Pascual Moreno, quien logró escapar del país, vivió el exilio en Francia, donde se sintió desconectado de su hogar y de su gente. Su regreso a España fue posible gracias a la amnistía de Adolfo Suárez, pero la reintegración fue complicada. «No me quiero imaginar lo que vivieron aquellos que estuvieron en el exilio durante tres décadas», dice, recordando la soledad y el aislamiento que sufrieron muchos de sus compañeros.
Miguel Morata, quien se unió a la lucha en los últimos años del franquismo, también comparte su experiencia. A pesar de ser detenido en una manifestación pacífica, su detención fue menos violenta que la de otros, lo que le permitió continuar su activismo. Sin embargo, la represión siempre estuvo presente, y la violencia del régimen era una constante en la vida de quienes se oponían a él.
### La Lucha Universitaria y el Activismo Político
La militancia de estos cuatro activistas se extendió más allá de la represión física. La universidad se convirtió en un espacio de resistencia y organización. Miguel, inspirado por sus mayores, se unió al movimiento estudiantil y se involucró en el Frente Obrero. La represión en las universidades era feroz, y Lucila recuerda cómo la Brigada Político-Social vigilaba cada movimiento. Las asambleas eran un acto de valentía, y las manifestaciones, un campo de batalla donde la policía respondía con violencia.
Antonio Nebot, quien creció en un hogar donde la política era un tema cotidiano, se unió al movimiento comunista y se convirtió en un activista desde joven. La represión que vivieron fue brutal, pero también forjó un sentido de comunidad y solidaridad entre los que luchaban por un futuro mejor. La propaganda y la organización fueron herramientas clave en su lucha, y aunque enfrentaron muchos obstáculos, su determinación nunca flaqueó.
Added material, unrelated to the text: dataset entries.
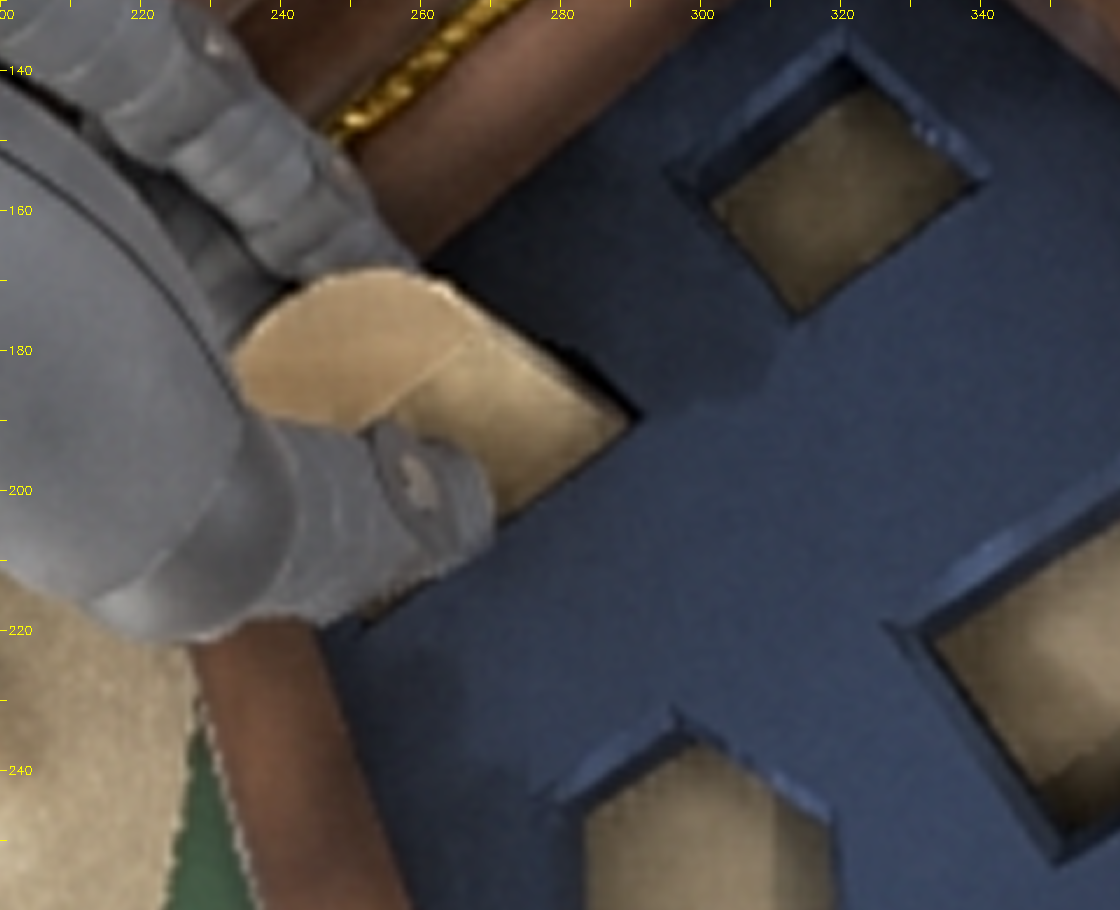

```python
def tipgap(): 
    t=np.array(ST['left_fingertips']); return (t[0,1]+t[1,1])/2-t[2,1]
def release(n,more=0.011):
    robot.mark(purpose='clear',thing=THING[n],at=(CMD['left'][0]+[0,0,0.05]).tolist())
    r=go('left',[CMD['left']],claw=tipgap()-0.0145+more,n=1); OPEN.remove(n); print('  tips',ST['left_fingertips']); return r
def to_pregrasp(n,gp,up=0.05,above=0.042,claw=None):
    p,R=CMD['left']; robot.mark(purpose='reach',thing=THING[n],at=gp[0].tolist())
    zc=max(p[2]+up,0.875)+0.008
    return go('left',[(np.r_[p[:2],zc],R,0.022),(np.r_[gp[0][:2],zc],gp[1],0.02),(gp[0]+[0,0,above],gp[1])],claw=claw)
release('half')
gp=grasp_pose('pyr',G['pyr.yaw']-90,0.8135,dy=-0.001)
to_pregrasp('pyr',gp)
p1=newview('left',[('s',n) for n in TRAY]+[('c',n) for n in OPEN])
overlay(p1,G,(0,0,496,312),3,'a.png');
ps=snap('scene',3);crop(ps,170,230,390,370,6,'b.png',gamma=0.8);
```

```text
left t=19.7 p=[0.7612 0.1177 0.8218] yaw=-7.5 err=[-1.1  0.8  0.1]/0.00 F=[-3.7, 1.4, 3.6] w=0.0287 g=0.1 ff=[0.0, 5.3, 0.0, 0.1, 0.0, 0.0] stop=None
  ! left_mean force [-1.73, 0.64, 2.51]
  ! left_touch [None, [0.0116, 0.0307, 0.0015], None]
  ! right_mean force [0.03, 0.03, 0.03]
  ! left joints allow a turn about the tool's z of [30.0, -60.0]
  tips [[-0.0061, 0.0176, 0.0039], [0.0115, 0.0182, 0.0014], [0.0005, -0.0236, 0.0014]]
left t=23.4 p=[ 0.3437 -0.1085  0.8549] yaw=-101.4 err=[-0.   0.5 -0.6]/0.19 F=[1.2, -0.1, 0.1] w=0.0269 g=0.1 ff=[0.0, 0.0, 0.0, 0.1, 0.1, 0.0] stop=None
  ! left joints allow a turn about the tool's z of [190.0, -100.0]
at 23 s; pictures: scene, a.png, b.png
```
A lo largo de los años, estos activistas han enfrentado el estigma de ser llamados «terroristas». Pascual recuerda cómo su propia familia lo acusó de ser parte del problema, cuando en realidad, su lucha era por la libertad y la justicia. La violencia del régimen, argumentan, no solo fue ejercida por ellos, sino que era una respuesta a la opresión que sufrían. La historia de la lucha antifranquista es compleja y llena de matices, y estos cuatro activistas son testigos de una época que no debe ser olvidada.
A medida que comparten sus historias, queda claro que, aunque el franquismo haya terminado, sus ecos aún resuenan en la sociedad española. La lucha por la memoria histórica y la justicia sigue siendo relevante, y estos activistas son un recordatorio de que la resistencia nunca se detiene. Su valentía y compromiso son un legado que inspira a nuevas generaciones a seguir luchando por un mundo más justo y libre.